A multidisciplinary approach was adopted in the investigation of diversity in the widespread Asian pitviper genus Ovophis. Combined morphological and mitochondrial DNA based phylogenetic analysis was used to infer relationships within the group, and investigation of diversity in the venom toxin phospholipase A₂ genes was carried out utilizing the mitochondrial phylogenetic tree. Preliminary work involving a second pitviper genus, Viridovipera, demonstrated the efficacy of mtDNA phylogenetic methods in uncovering relationships in Asian pitviper species, and broad agreement with hemipenial morphology underlines the effectiveness of a multidisciplinary approach. In Ovophis, two independent Bayesian phylogenetic inference methods returned similar well resolved trees. The divisions revealed in the tree agree only partly with current species and subspecies divisions. Morphological data were found to be in broad agreement with the phylogenetic tree. The previously defined subspecies Ovophis monticola orientalis and Ovophis montico/a makazayazaya were not supported as subspecies of Ovophis monticola in the phylogenetic analysis, instead showing closer affinity with Ovophis tonkinensis.

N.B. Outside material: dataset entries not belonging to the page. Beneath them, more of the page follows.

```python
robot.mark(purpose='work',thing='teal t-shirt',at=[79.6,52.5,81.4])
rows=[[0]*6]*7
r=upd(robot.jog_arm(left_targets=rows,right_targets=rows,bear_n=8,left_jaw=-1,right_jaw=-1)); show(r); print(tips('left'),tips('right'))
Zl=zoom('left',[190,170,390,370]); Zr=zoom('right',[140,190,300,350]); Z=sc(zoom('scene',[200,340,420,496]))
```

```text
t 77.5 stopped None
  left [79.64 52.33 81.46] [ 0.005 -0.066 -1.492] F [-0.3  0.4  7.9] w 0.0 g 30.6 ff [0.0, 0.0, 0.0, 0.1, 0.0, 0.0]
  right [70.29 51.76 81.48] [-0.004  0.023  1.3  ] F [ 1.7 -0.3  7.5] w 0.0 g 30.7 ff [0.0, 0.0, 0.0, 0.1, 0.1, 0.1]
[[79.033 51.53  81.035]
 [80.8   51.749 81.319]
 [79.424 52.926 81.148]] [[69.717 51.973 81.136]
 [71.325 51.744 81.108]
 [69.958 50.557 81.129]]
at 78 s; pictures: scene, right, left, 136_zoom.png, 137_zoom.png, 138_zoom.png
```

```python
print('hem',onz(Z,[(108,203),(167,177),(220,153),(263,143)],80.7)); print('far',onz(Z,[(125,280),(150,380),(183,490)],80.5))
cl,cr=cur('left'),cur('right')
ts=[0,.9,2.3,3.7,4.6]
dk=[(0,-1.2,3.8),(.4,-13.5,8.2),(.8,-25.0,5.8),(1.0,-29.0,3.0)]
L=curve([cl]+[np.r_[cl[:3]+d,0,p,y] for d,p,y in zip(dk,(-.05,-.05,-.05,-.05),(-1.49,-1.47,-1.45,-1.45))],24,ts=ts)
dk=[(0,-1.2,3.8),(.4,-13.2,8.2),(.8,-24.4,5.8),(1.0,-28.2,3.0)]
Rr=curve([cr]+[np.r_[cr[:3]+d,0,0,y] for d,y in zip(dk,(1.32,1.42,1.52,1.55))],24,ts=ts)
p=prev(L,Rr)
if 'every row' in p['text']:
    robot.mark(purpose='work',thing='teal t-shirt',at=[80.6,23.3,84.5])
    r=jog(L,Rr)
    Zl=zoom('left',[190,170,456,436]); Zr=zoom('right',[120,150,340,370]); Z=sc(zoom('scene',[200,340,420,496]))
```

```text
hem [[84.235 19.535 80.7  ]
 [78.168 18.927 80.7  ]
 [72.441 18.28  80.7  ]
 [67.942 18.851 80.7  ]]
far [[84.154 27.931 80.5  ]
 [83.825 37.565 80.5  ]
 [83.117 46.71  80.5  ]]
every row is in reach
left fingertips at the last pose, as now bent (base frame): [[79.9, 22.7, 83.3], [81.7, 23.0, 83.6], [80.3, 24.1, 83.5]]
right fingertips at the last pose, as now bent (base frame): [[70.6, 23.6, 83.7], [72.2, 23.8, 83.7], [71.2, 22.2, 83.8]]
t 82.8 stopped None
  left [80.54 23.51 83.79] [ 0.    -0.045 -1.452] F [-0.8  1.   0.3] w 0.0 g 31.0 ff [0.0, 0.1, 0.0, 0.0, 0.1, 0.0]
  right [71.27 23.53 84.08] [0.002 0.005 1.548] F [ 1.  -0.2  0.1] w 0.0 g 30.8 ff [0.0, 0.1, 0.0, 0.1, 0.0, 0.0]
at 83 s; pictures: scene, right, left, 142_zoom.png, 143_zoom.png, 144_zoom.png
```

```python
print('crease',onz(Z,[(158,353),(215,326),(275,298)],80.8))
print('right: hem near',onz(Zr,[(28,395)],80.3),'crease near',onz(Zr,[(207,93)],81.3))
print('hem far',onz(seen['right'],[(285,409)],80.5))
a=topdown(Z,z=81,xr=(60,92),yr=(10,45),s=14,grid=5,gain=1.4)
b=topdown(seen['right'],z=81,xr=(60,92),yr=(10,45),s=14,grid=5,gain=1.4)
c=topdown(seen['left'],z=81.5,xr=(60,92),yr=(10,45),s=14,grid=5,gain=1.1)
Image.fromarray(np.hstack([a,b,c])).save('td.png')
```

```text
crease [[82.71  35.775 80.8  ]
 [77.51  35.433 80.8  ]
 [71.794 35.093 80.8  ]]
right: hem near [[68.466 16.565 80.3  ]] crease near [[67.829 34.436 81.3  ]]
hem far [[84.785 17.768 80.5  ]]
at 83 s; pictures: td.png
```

The subspecies Ovophis monticola zhaokentangi was also unsupported in the tree and the morphological analysis. Relationships within the type species clade were
more complex than previously considered, and a potential new species was
uncovered in Northern Viet Nam. A substantially revised taxonomy of Ovophis
was proposed to take account of these newly revealed relationships, and regions in which further work needs to be concentrated for clarification of remaining taxonomic issues were identified. The venom of Ovophis was found to contain several distinct PLA₂ proteins, and a number of nuclear gene copies were sequenced belonging to an estimated three or more independent gene lineages stemming from duplication events. Evidence of positive selection was found in the patterns of substitution within the genes, and inconsistencies between trees based on intron and exon partitions suggest adaptive constraint or convergence in strongly expressed proteins.